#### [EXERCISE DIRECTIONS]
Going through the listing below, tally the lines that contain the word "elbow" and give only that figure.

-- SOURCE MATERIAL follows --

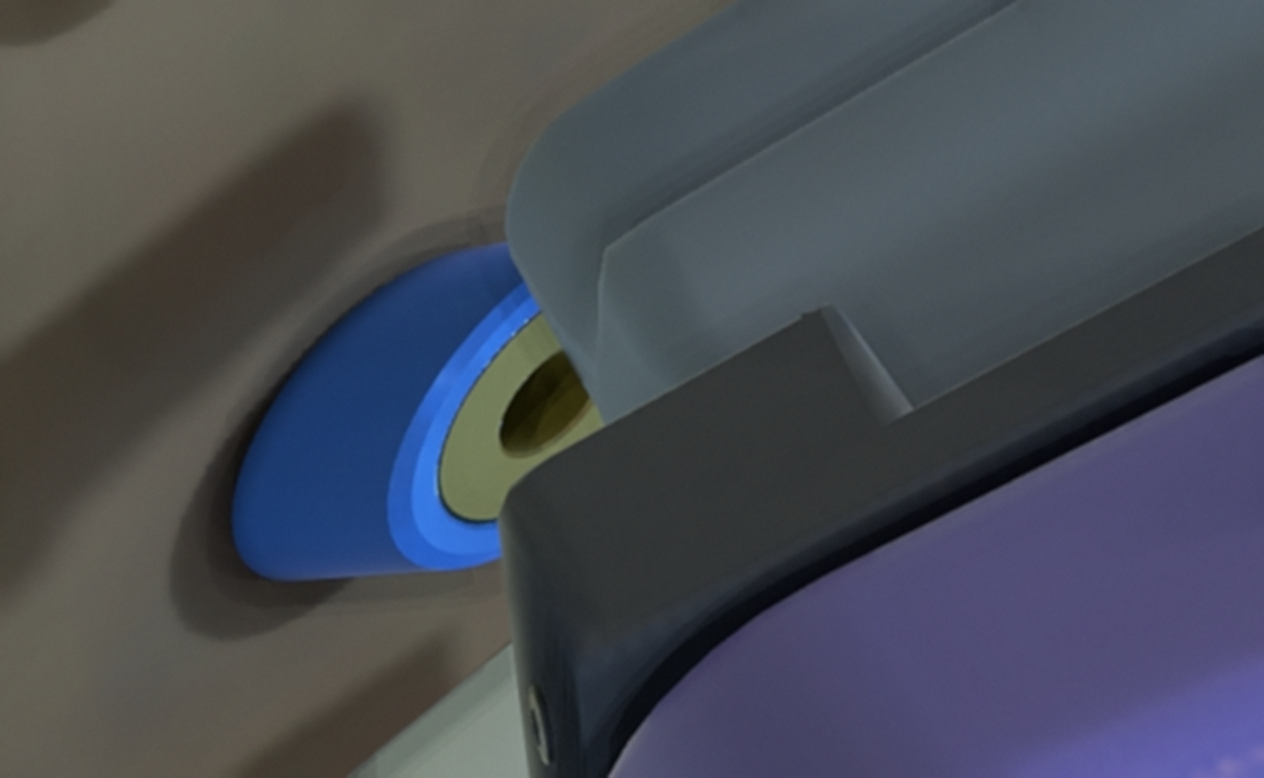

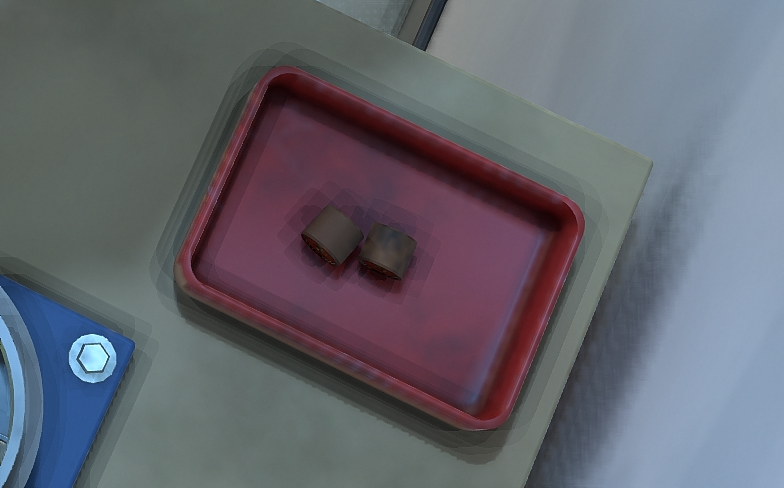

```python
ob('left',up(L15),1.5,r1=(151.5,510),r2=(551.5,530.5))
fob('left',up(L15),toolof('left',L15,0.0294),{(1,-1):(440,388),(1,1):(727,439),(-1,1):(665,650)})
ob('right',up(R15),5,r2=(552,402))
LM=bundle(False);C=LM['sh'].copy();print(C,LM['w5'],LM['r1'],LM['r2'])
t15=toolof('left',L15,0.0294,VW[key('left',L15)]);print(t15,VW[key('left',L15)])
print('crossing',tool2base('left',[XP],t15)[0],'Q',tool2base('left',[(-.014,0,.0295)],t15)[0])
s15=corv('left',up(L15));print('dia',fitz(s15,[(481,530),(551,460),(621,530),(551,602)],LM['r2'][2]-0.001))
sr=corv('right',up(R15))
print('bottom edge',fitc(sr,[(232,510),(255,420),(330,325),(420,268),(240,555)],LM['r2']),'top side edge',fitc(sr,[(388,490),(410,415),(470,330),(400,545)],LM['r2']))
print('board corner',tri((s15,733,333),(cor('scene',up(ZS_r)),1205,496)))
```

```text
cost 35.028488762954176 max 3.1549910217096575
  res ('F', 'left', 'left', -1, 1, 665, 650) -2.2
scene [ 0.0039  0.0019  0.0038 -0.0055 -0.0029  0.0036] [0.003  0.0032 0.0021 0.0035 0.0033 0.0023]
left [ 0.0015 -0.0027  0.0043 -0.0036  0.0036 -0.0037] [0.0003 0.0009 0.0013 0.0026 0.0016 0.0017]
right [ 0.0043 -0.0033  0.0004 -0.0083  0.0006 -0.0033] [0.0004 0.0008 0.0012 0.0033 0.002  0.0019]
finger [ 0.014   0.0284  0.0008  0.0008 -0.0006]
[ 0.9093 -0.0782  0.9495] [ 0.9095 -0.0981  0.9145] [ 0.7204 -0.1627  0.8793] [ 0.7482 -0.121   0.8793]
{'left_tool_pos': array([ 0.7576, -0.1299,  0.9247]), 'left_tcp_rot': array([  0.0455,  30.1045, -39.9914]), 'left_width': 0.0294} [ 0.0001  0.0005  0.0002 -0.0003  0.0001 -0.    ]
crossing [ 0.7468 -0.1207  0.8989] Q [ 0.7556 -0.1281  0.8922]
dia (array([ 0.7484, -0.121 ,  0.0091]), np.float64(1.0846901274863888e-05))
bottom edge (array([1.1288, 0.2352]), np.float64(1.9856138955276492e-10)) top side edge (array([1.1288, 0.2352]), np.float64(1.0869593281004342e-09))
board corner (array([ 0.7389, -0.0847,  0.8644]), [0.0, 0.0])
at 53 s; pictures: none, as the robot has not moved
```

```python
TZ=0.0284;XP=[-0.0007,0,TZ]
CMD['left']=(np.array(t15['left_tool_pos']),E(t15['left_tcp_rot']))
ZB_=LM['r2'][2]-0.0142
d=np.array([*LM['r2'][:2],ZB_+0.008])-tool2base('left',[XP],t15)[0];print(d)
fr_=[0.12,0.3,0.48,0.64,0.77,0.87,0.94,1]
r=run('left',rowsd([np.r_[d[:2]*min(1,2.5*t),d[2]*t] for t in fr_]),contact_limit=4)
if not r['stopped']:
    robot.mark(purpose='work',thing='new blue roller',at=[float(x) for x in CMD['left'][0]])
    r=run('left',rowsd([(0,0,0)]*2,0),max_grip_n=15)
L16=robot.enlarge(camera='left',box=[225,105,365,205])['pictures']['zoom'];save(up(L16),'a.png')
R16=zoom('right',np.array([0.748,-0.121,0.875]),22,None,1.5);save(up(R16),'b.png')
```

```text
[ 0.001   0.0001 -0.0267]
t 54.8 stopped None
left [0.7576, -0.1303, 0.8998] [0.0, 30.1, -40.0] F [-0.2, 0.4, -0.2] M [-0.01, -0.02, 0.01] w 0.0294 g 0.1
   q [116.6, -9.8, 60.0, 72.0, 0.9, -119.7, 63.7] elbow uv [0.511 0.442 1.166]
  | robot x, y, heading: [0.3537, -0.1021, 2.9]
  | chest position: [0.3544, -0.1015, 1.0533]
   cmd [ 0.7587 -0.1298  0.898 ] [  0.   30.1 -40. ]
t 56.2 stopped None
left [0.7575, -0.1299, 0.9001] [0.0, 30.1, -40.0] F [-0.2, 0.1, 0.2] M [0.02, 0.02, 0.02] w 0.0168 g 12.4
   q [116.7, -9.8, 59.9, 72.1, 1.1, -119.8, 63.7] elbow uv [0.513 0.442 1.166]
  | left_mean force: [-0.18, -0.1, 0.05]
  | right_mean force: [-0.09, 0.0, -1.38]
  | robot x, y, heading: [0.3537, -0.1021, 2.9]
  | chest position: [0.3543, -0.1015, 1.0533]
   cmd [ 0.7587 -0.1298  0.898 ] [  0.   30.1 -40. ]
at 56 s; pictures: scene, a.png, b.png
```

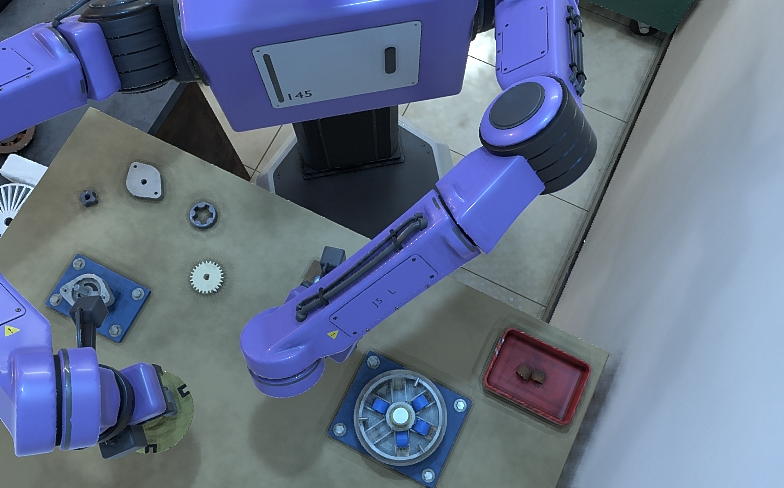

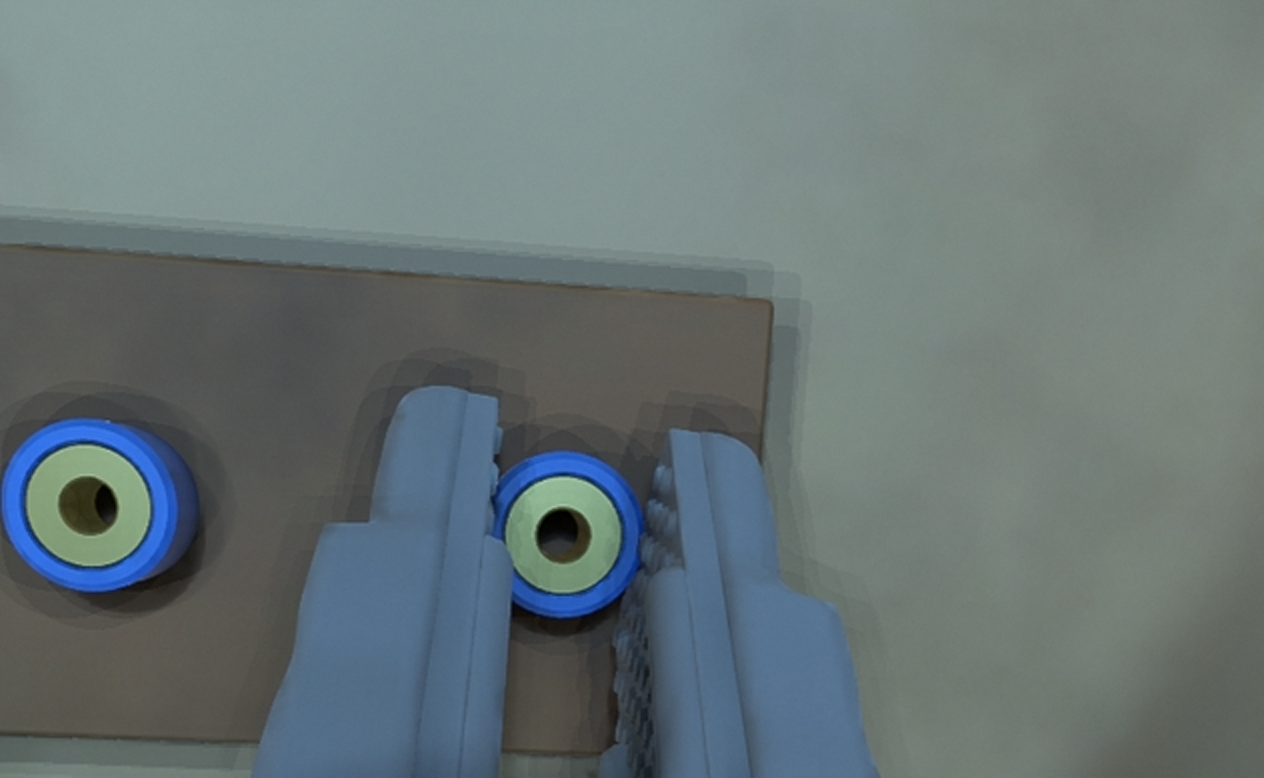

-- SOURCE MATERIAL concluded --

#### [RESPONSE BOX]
2